Todos os impérios têm um fim

Para mim, a notícia da noite não foi o "Porto Campeão" (parabéns aos tripeiros! - mereceram), mas saber que o Império vai fechar.
A última noite é no dia 14 de Maio. Depois... será mais um restaurante de uma cadeia de fast-food.
Felizmente o IPPAR proíbiu a demolição dos painéis, das esculturas e dos tijolos que caracterizam aquele lugar (e que, por acaso, já precisava de uma remodelação).
Mas assim acabam 50 anos de bifes, batatas fritas, molho e canecas.
Dentro em pouco não haverá lugares onde, sem sabor a plástico, poderemos alegre e gostosamente entupir as artérias, alimentar o colesterol, encher os adipocitos e maltratar um bocadinho mais o fígado. E conversar com os amigos, confraternizar com a família ou curtir a solidão.
Todos ao Império no dia 14 de Maio, para uma "última ceia"?
É na Almirante Reis, mesmo ao lado da Alameda, para quem (quem?) não saiba...

Comentários
"...eu só nunca compreendi porque é que teimavam que o Homem descendia do Macaco e ninguém se entretinha a demonstrar que o Macaco descendia do Homem e o Comuna do Macaco. Se uma raça pode ser o aperfeiçoamento de outra, também pode ser a sua degenerescência" – Quitéria Barbuda in, "De Vermelho os Macacos só têm o cu", Tese de Mestrado sobre os Babuínos, Edições RIAPA, 1999.
afixado por: Tenente Proveta | abril 22, 2006 11:51 PM
Mais um lugar de referência da história citadina e urbana de Lisboa que se perde.
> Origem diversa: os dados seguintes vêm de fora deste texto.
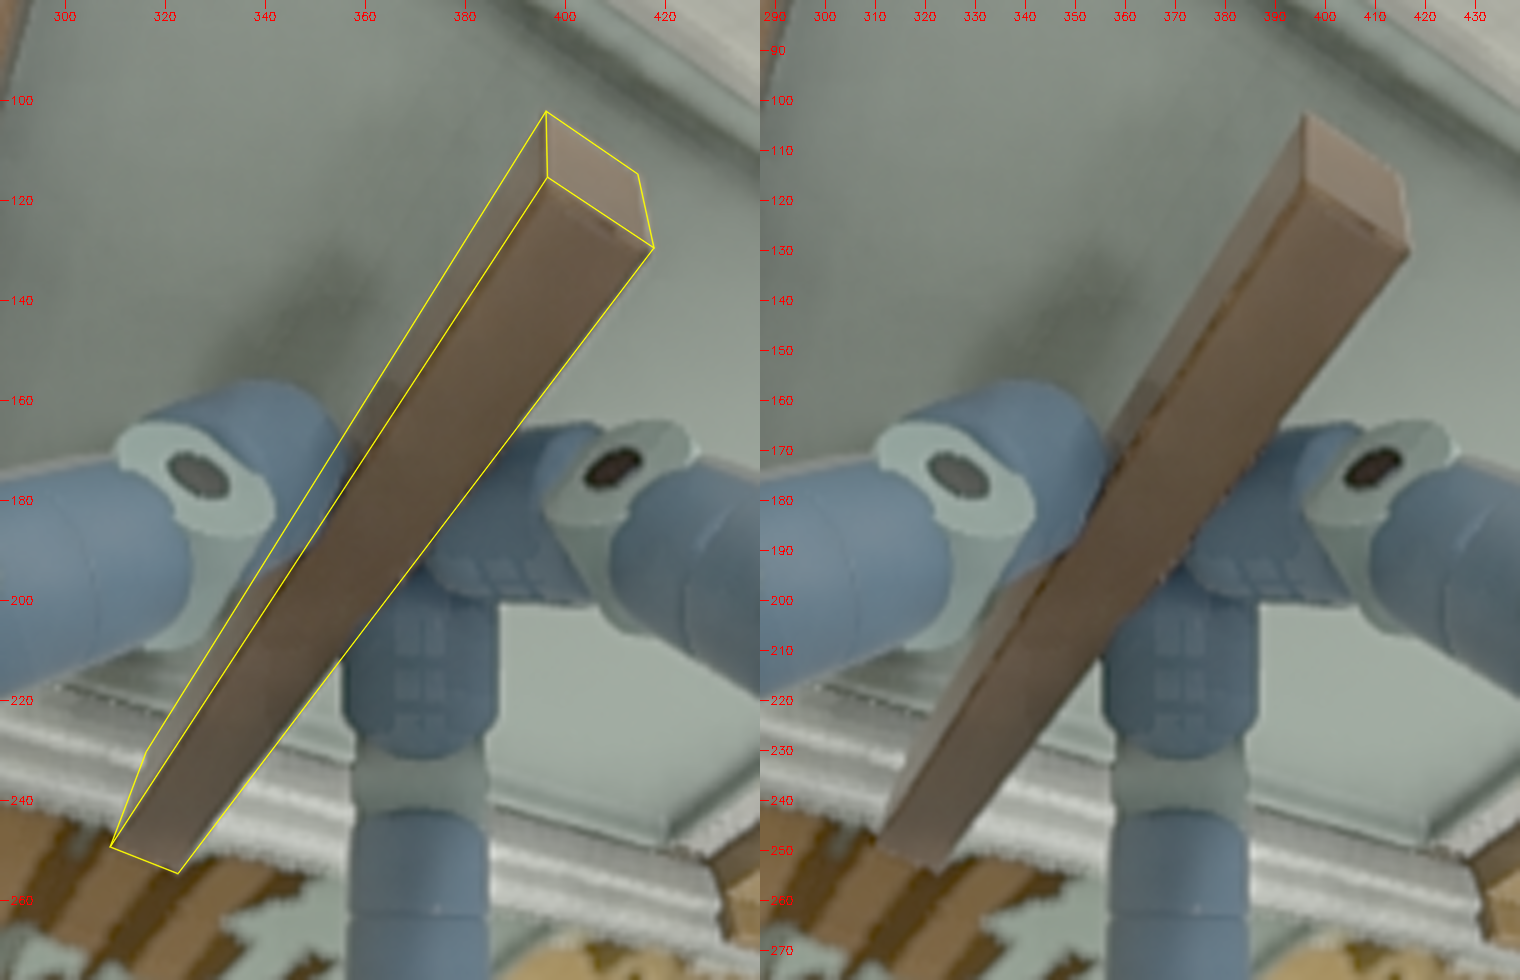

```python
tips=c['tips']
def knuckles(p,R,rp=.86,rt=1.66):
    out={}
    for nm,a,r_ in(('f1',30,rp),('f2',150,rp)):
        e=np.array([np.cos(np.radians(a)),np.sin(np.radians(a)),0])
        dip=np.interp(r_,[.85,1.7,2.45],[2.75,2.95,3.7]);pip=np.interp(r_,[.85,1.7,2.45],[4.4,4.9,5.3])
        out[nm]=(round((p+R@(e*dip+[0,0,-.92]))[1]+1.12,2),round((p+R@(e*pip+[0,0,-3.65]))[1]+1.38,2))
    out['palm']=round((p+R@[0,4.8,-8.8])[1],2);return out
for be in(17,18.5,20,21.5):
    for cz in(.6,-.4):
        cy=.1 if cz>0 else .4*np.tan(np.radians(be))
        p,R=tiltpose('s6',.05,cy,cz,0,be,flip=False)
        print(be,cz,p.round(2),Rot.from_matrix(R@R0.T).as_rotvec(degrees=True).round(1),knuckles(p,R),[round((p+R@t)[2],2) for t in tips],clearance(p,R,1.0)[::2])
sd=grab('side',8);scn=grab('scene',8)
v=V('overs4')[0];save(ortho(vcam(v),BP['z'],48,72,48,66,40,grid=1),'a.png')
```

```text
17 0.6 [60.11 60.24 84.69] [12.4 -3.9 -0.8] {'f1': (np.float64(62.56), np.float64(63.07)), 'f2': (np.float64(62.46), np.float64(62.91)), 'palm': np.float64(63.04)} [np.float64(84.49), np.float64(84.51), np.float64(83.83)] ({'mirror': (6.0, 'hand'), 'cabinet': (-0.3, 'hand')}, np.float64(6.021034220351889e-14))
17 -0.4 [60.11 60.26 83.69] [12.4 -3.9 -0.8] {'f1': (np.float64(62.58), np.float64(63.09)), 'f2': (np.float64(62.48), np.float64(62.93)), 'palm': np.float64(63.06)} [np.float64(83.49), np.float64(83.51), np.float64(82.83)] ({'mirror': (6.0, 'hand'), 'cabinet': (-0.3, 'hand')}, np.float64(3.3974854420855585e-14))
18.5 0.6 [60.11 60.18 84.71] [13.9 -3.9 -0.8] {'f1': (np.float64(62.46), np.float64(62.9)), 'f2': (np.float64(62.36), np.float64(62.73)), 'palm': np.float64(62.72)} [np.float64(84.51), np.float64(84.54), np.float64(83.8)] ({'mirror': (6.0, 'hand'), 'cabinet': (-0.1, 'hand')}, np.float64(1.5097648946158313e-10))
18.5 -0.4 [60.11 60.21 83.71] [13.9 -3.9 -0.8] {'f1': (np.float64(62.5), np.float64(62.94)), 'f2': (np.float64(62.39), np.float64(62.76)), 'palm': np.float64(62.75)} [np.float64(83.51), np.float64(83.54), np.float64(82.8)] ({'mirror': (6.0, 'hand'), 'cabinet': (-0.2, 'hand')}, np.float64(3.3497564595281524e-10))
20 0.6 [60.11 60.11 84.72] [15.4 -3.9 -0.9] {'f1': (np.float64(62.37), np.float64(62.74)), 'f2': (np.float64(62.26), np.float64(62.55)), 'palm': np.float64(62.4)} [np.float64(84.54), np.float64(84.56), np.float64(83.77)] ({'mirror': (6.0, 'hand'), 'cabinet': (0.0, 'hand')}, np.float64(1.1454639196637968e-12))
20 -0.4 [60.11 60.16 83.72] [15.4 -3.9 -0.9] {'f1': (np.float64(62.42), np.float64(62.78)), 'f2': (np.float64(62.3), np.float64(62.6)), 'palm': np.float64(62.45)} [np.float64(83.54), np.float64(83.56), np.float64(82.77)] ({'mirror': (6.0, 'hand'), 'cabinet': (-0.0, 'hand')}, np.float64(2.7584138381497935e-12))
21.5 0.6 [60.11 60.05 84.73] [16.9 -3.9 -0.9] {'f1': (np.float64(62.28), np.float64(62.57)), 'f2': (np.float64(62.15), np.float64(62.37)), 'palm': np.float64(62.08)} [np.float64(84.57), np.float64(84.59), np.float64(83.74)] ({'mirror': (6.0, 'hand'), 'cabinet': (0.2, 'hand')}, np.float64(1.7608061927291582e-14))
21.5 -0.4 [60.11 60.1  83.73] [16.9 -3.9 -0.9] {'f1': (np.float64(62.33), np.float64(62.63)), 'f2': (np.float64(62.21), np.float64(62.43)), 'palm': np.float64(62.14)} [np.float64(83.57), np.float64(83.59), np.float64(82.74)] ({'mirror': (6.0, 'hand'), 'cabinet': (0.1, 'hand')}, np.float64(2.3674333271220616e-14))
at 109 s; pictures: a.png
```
A pouco e pouco a identidade e o espírito alfacinhas vão-se desvanecendo...
Será o preço da globalização que os lisboetas têm que pagar ?
As nossas memórias vão-se apagando, paultina mas seguramente,sem retorno...
afixado por: pedro silva | abril 23, 2006 09:10 PM
e tu descendes do quê? do macaco não deve ser...são demasiado inteligentes para serem comparados com uma pessoa que tem tal intervenção que além de despropositada é particularmente idiota!
afixado por: Rendinhas e Veneno | abril 24, 2006 12:53 PM
Quando mostram essa carninha e almentam o desaparecimento de sitios onde se continue a comer bem e à portuguesa (sem comida de plástico) apenas me ocorre lembrar aos portugueses que, enquanto houver vitela mirandesa e a GABRIELA de Sendim continuar a existir, não chorem pelo que desapareceu mas tão só por nunca lá terem comido uma POSTA À MIRANDESA. Que povo é este que nem sequer se conhece a si mesmo?
afixado por: Mirandês | abril 24, 2006 02:15 PM
E por coincidência e por fim de impérios, a forma destes pedaços de carne lembram o mapa da américa latina, onde ficava uma parte do nosso império.